[Info-vax] VSI VMS V8.4-2L2 availability?
^P
peter.ljungberg.sui at gmail.com
Sun Nov 14 05:26:29 EST 2021
On Saturday, November 13, 2021 at 5:44:06 PM UTC+1, geze... at rlgsc.com wrote:
> On Saturday, November 13, 2021 at 4:49:17 AM UTC-5, Slo wrote:
> > > I'm not sure why you're looking at emulators as long as the XP1000 is working.
> > > If it is what you need, then use it. Sometime down the road you'll be able to
> > > run VMS in a VM instance on x86. That will make things easier.
> > Because the hardware will die eventually, plus it's noisy and bulky.
> >
> > What I do now is compile on the XP1000, then, for the .C or .H file I last
> > modified, I hit just one key from my editor, which does this:
> >
> > $COPY/FTP/ASCII/PASSIVE/LOG {file} 192.168.0.84"username password"::"/dka0/myproj1/src/{file}"
> > 192.168.0.84 is my FreeAXP OpenVMS on my desktop Windows 10.
> > (I don't use DECnet on either box, but the above syntax works beautifully.
> > File attributes are preserved, it just works!)
> >
> > I then may run the (much slower) compile+link on FreeAXP, so my myproj1
> > sources on both boxes are 100% in sync.
> > But even this slow build is just fine, as just a few files are usually touched.
> > Of course, I can edit the sources on the FreeAXP, and then use the above
> > command to FTP over to the XP1000 -- it's perfectly symmetrical.
> >
> > Next steps:
> > 1. Try FreeAXP on my mediocre laptop, so I don't have to be at the desk at all.
> > 2. Try AXPbox
> >
> > After about 15 years of not touching OpenVMS, I'm having fun again.
> Slo,
>
> Not to flog a dead horse, but I have found that emulated instances and VM instances can require different tuning than real hardware.

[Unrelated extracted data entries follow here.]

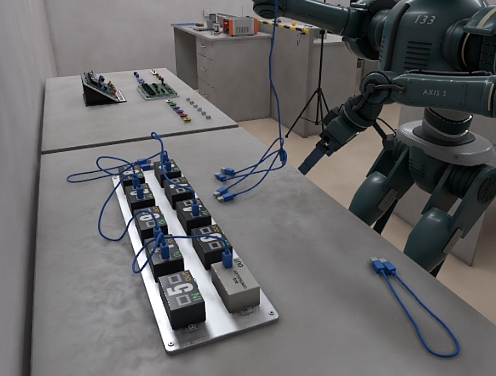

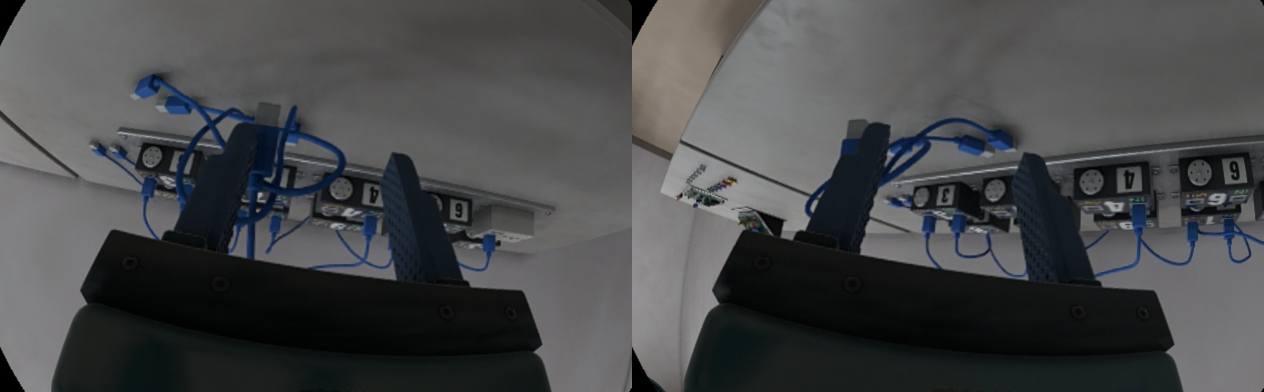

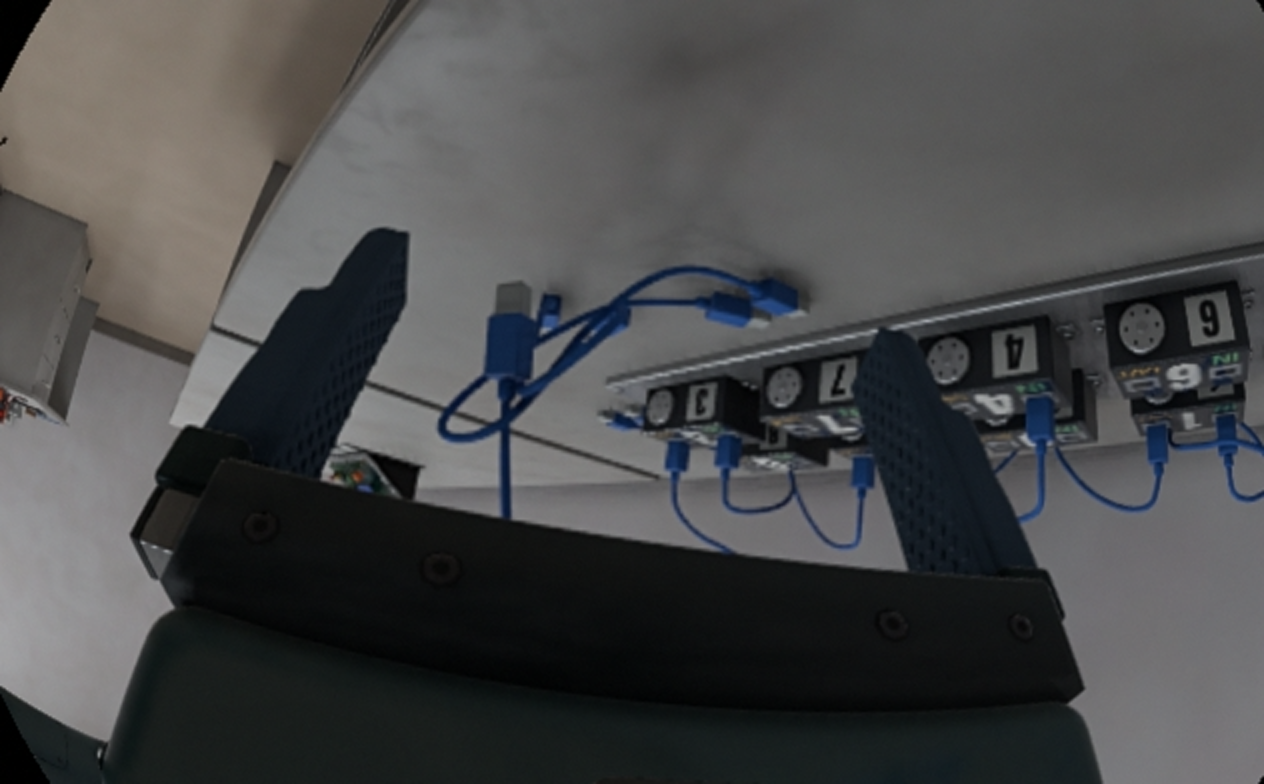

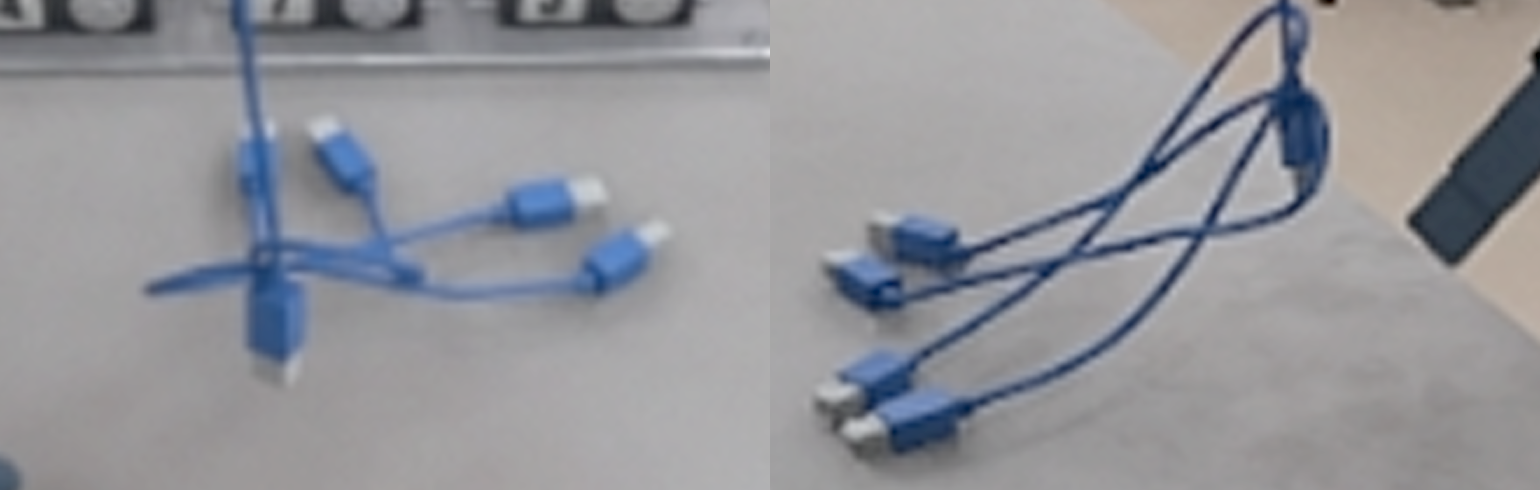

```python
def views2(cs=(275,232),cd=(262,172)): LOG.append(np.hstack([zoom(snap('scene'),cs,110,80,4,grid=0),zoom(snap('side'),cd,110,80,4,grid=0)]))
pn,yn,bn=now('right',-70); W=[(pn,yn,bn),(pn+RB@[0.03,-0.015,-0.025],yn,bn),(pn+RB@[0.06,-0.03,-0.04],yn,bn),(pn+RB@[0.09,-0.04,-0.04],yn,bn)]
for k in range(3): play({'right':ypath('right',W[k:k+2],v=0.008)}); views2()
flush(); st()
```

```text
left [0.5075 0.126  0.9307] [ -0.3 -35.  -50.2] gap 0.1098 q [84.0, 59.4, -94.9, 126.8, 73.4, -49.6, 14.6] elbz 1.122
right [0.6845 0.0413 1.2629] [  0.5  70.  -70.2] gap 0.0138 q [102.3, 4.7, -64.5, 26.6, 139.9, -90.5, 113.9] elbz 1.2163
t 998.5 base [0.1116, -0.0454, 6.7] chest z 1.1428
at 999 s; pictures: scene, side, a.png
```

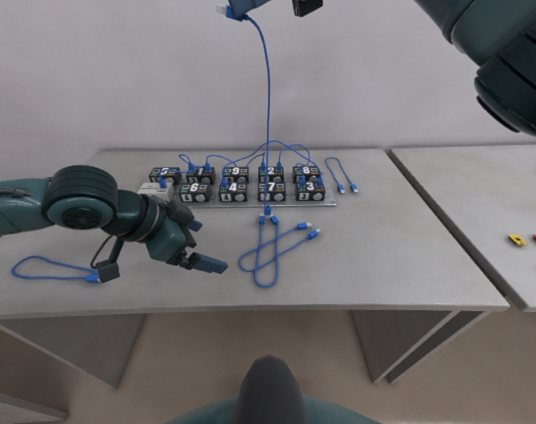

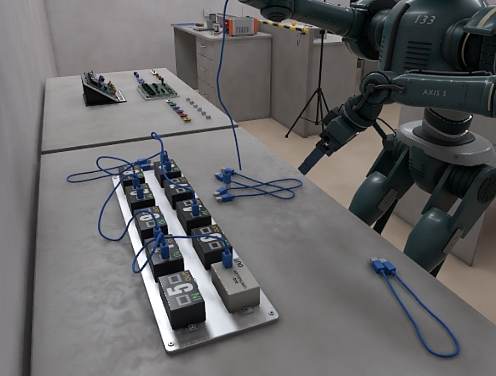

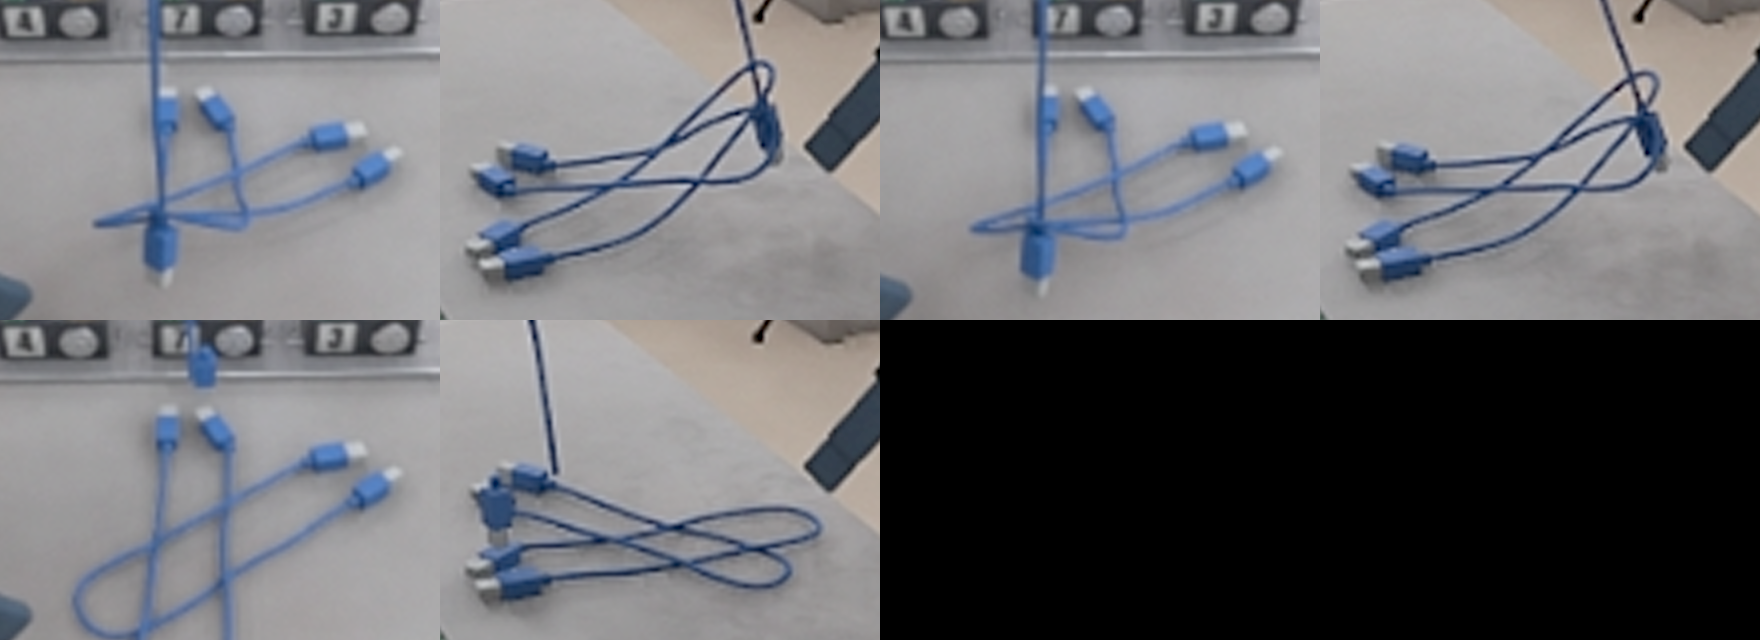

For one, the I/O penalties are different.
>
> If the emulator is running slowly, it can be worthwhile exploring the nature of the bottleneck. Virtual devices, particularly virtual devices backed by the same physical spindle, can experience significant contention issues.
>
> Your mileage (or, more to the point, performance ratio) can, and will often, vary.
>
> - Bob Gezelter, http://www.rlgsc.com
Indeed, this is the case, would it not therefore, be quite interesting to have a real bare metal solution for performance demanding emulated systems?